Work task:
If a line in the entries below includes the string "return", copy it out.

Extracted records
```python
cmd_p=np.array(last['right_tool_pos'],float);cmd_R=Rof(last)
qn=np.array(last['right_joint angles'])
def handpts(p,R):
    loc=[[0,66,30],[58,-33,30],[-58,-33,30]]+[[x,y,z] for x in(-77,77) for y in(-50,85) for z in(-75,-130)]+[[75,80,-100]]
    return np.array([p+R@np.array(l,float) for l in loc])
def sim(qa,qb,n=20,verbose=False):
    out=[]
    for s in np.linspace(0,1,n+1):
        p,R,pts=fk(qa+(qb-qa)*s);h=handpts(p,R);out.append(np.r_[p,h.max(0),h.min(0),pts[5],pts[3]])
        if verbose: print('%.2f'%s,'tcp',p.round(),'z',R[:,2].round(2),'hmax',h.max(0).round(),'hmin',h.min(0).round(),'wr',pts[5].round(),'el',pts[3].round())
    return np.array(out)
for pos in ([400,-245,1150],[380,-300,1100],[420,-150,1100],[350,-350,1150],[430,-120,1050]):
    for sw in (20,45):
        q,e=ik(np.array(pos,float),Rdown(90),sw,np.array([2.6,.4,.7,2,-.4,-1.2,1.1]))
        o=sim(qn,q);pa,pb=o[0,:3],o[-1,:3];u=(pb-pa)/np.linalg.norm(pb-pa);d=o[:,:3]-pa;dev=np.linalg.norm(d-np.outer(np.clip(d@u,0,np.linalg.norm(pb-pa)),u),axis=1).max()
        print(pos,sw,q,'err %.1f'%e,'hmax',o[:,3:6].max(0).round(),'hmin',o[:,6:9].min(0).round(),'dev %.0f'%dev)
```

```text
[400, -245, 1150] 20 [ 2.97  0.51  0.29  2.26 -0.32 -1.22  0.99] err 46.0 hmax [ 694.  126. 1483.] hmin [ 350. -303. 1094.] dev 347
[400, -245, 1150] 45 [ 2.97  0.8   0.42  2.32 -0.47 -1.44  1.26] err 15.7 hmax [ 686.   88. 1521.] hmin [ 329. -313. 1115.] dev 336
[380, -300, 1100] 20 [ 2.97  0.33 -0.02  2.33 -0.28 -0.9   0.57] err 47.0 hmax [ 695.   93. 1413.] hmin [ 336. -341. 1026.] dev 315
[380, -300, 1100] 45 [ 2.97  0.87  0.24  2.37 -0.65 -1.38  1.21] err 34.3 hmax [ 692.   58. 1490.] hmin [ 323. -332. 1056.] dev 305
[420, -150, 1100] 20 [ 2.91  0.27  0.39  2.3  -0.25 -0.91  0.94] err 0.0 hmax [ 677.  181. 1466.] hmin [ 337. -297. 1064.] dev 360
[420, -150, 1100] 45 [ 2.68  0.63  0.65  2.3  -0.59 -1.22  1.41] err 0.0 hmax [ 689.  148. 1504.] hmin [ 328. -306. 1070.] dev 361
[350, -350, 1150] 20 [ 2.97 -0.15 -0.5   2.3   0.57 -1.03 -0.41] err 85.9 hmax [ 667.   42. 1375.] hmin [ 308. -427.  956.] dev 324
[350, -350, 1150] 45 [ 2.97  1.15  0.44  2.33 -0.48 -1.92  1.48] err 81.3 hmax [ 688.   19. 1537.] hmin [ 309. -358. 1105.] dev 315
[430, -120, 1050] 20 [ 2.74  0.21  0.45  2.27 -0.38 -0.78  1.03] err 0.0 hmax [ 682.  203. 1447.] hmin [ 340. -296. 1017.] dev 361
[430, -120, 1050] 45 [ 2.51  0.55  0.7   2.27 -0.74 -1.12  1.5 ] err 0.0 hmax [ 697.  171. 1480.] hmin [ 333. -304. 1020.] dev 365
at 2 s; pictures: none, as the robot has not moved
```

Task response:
    return np.array([p+R@np.array(l,float) for l in loc])
    return np.array(out)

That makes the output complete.